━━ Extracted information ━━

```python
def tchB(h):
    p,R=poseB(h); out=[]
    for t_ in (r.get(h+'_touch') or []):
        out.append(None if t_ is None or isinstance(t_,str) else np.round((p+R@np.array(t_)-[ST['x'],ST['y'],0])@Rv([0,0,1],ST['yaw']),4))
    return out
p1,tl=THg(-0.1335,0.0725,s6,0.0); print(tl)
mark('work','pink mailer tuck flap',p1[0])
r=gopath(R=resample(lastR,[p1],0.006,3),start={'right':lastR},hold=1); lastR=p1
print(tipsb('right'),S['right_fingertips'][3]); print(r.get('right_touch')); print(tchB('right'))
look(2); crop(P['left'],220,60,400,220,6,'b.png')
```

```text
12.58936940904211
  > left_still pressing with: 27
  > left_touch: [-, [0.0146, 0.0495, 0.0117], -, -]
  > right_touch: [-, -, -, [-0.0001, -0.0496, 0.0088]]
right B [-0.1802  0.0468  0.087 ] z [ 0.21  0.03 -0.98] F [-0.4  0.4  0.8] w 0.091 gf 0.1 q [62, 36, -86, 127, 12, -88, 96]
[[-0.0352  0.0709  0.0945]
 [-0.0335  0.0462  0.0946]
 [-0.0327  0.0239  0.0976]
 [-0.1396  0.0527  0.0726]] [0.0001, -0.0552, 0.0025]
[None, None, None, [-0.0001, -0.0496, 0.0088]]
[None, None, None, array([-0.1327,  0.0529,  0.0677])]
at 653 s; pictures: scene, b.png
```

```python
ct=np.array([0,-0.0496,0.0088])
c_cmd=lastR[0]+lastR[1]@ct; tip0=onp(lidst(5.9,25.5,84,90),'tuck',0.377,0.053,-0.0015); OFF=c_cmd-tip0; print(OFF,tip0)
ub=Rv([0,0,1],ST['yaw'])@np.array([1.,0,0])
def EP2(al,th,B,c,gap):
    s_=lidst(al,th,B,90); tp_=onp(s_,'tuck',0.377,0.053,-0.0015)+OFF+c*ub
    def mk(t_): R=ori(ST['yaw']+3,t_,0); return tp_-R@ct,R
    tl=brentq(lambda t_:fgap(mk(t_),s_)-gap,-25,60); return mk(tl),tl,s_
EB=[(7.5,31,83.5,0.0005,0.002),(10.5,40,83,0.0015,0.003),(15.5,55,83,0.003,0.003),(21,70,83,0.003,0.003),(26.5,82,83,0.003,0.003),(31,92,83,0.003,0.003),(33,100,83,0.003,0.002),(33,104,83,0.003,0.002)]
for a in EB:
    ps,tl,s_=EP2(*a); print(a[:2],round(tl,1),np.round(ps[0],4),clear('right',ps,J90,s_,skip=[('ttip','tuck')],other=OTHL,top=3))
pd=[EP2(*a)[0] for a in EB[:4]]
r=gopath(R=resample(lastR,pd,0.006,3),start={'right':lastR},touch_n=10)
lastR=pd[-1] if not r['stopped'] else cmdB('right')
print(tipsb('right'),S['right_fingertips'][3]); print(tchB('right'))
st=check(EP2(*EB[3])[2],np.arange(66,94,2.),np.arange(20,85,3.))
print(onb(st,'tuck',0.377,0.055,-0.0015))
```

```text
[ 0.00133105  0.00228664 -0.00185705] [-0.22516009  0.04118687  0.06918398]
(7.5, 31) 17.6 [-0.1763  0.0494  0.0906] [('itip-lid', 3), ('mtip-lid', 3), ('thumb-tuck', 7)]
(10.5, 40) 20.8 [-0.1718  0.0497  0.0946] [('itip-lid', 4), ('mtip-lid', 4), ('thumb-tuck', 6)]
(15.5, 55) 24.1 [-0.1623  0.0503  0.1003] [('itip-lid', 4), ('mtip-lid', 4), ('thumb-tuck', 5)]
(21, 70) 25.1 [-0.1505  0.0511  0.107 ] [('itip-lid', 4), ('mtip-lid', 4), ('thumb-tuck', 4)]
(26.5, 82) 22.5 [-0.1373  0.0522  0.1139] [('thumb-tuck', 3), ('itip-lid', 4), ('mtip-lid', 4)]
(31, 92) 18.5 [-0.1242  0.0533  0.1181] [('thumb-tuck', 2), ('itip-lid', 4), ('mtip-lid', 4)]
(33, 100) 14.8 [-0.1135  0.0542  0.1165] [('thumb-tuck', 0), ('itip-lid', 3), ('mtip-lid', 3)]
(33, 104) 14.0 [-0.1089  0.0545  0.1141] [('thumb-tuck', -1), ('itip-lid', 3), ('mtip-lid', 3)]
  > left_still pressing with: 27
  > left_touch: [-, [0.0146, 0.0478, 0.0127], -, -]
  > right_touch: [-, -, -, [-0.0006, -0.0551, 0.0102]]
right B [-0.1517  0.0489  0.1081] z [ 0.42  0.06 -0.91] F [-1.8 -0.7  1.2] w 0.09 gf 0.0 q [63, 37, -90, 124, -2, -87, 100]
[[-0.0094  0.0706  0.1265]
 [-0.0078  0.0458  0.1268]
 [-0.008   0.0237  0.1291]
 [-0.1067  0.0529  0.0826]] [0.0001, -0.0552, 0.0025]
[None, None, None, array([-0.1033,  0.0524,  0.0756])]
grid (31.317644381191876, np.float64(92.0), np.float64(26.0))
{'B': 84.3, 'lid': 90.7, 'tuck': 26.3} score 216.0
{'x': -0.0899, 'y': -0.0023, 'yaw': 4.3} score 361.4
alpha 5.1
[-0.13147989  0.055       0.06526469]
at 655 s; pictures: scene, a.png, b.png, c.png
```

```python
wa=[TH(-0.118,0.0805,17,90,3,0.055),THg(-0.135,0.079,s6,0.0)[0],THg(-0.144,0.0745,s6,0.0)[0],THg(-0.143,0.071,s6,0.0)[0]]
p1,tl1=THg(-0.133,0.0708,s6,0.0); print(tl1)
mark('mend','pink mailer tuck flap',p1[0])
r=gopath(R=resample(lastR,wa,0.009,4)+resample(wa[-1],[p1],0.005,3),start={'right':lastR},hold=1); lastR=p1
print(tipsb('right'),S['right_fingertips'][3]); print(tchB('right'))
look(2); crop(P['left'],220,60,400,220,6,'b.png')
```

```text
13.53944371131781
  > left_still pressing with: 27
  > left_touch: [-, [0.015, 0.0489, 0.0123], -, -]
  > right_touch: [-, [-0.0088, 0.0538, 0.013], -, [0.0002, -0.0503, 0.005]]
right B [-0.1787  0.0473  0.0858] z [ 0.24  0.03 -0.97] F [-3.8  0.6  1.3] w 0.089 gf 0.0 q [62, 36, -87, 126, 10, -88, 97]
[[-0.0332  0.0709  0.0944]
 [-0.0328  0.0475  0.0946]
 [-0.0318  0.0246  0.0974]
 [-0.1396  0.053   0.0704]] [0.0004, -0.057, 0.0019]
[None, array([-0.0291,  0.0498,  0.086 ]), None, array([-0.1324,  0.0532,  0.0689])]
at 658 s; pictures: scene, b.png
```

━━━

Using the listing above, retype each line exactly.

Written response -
```python
def tchB(h):
    p,R=poseB(h); out=[]
    for t_ in (r.get(h+'_touch') or []):
        out.append(None if t_ is None or isinstance(t_,str) else np.round((p+R@np.array(t_)-[ST['x'],ST['y'],0])@Rv([0,0,1],ST['yaw']),4))
    return out
p1,tl=THg(-0.1335,0.0725,s6,0.0); print(tl)
mark('work','pink mailer tuck flap',p1[0])
r=gopath(R=resample(lastR,[p1],0.006,3),start={'right':lastR},hold=1); lastR=p1
print(tipsb('right'),S['right_fingertips'][3]); print(r.get('right_touch')); print(tchB('right'))
look(2); crop(P['left'],220,60,400,220,6,'b.png')
```

```text
12.58936940904211
  > left_still pressing with: 27
  > left_touch: [-, [0.0146, 0.0495, 0.0117], -, -]
  > right_touch: [-, -, -, [-0.0001, -0.0496, 0.0088]]
right B [-0.1802  0.0468  0.087 ] z [ 0.21  0.03 -0.98] F [-0.4  0.4  0.8] w 0.091 gf 0.1 q [62, 36, -86, 127, 12, -88, 96]
[[-0.0352  0.0709  0.0945]
 [-0.0335  0.0462  0.0946]
 [-0.0327  0.0239  0.0976]
 [-0.1396  0.0527  0.0726]] [0.0001, -0.0552, 0.0025]
[None, None, None, [-0.0001, -0.0496, 0.0088]]
[None, None, None, array([-0.1327,  0.0529,  0.0677])]
at 653 s; pictures: scene, b.png
```

```python
ct=np.array([0,-0.0496,0.0088])
c_cmd=lastR[0]+lastR[1]@ct; tip0=onp(lidst(5.9,25.5,84,90),'tuck',0.377,0.053,-0.0015); OFF=c_cmd-tip0; print(OFF,tip0)
ub=Rv([0,0,1],ST['yaw'])@np.array([1.,0,0])
def EP2(al,th,B,c,gap):
    s_=lidst(al,th,B,90); tp_=onp(s_,'tuck',0.377,0.053,-0.0015)+OFF+c*ub
    def mk(t_): R=ori(ST['yaw']+3,t_,0); return tp_-R@ct,R
    tl=brentq(lambda t_:fgap(mk(t_),s_)-gap,-25,60); return mk(tl),tl,s_
EB=[(7.5,31,83.5,0.0005,0.002),(10.5,40,83,0.0015,0.003),(15.5,55,83,0.003,0.003),(21,70,83,0.003,0.003),(26.5,82,83,0.003,0.003),(31,92,83,0.003,0.003),(33,100,83,0.003,0.002),(33,104,83,0.003,0.002)]
for a in EB:
    ps,tl,s_=EP2(*a); print(a[:2],round(tl,1),np.round(ps[0],4),clear('right',ps,J90,s_,skip=[('ttip','tuck')],other=OTHL,top=3))
pd=[EP2(*a)[0] for a in EB[:4]]
r=gopath(R=resample(lastR,pd,0.006,3),start={'right':lastR},touch_n=10)
lastR=pd[-1] if not r['stopped'] else cmdB('right')
print(tipsb('right'),S['right_fingertips'][3]); print(tchB('right'))
st=check(EP2(*EB[3])[2],np.arange(66,94,2.),np.arange(20,85,3.))
print(onb(st,'tuck',0.377,0.055,-0.0015))
```

```text
[ 0.00133105  0.00228664 -0.00185705] [-0.22516009  0.04118687  0.06918398]
(7.5, 31) 17.6 [-0.1763  0.0494  0.0906] [('itip-lid', 3), ('mtip-lid', 3), ('thumb-tuck', 7)]
(10.5, 40) 20.8 [-0.1718  0.0497  0.0946] [('itip-lid', 4), ('mtip-lid', 4), ('thumb-tuck', 6)]
(15.5, 55) 24.1 [-0.1623  0.0503  0.1003] [('itip-lid', 4), ('mtip-lid', 4), ('thumb-tuck', 5)]
(21, 70) 25.1 [-0.1505  0.0511  0.107 ] [('itip-lid', 4), ('mtip-lid', 4), ('thumb-tuck', 4)]
(26.5, 82) 22.5 [-0.1373  0.0522  0.1139] [('thumb-tuck', 3), ('itip-lid', 4), ('mtip-lid', 4)]
(31, 92) 18.5 [-0.1242  0.0533  0.1181] [('thumb-tuck', 2), ('itip-lid', 4), ('mtip-lid', 4)]
(33, 100) 14.8 [-0.1135  0.0542  0.1165] [('thumb-tuck', 0), ('itip-lid', 3), ('mtip-lid', 3)]
(33, 104) 14.0 [-0.1089  0.0545  0.1141] [('thumb-tuck', -1), ('itip-lid', 3), ('mtip-lid', 3)]
  > left_still pressing with: 27
  > left_touch: [-, [0.0146, 0.0478, 0.0127], -, -]
  > right_touch: [-, -, -, [-0.0006, -0.0551, 0.0102]]
right B [-0.1517  0.0489  0.1081] z [ 0.42  0.06 -0.91] F [-1.8 -0.7  1.2] w 0.09 gf 0.0 q [63, 37, -90, 124, -2, -87, 100]
[[-0.0094  0.0706  0.1265]
 [-0.0078  0.0458  0.1268]
 [-0.008   0.0237  0.1291]
 [-0.1067  0.0529  0.0826]] [0.0001, -0.0552, 0.0025]
[None, None, None, array([-0.1033,  0.0524,  0.0756])]
grid (31.317644381191876, np.float64(92.0), np.float64(26.0))
{'B': 84.3, 'lid': 90.7, 'tuck': 26.3} score 216.0
{'x': -0.0899, 'y': -0.0023, 'yaw': 4.3} score 361.4
alpha 5.1
[-0.13147989  0.055       0.06526469]
at 655 s; pictures: scene, a.png, b.png, c.png
```

```python
wa=[TH(-0.118,0.0805,17,90,3,0.055),THg(-0.135,0.079,s6,0.0)[0],THg(-0.144,0.0745,s6,0.0)[0],THg(-0.143,0.071,s6,0.0)[0]]
p1,tl1=THg(-0.133,0.0708,s6,0.0); print(tl1)
mark('mend','pink mailer tuck flap',p1[0])
r=gopath(R=resample(lastR,wa,0.009,4)+resample(wa[-1],[p1],0.005,3),start={'right':lastR},hold=1); lastR=p1
print(tipsb('right'),S['right_fingertips'][3]); print(tchB('right'))
look(2); crop(P['left'],220,60,400,220,6,'b.png')
```

```text
13.53944371131781
  > left_still pressing with: 27
  > left_touch: [-, [0.015, 0.0489, 0.0123], -, -]
  > right_touch: [-, [-0.0088, 0.0538, 0.013], -, [0.0002, -0.0503, 0.005]]
right B [-0.1787  0.0473  0.0858] z [ 0.24  0.03 -0.97] F [-3.8  0.6  1.3] w 0.089 gf 0.0 q [62, 36, -87, 126, 10, -88, 97]
[[-0.0332  0.0709  0.0944]
 [-0.0328  0.0475  0.0946]
 [-0.0318  0.0246  0.0974]
 [-0.1396  0.053   0.0704]] [0.0004, -0.057, 0.0019]
[None, array([-0.0291,  0.0498,  0.086 ]), None, array([-0.1324,  0.0532,  0.0689])]
at 658 s; pictures: scene, b.png
```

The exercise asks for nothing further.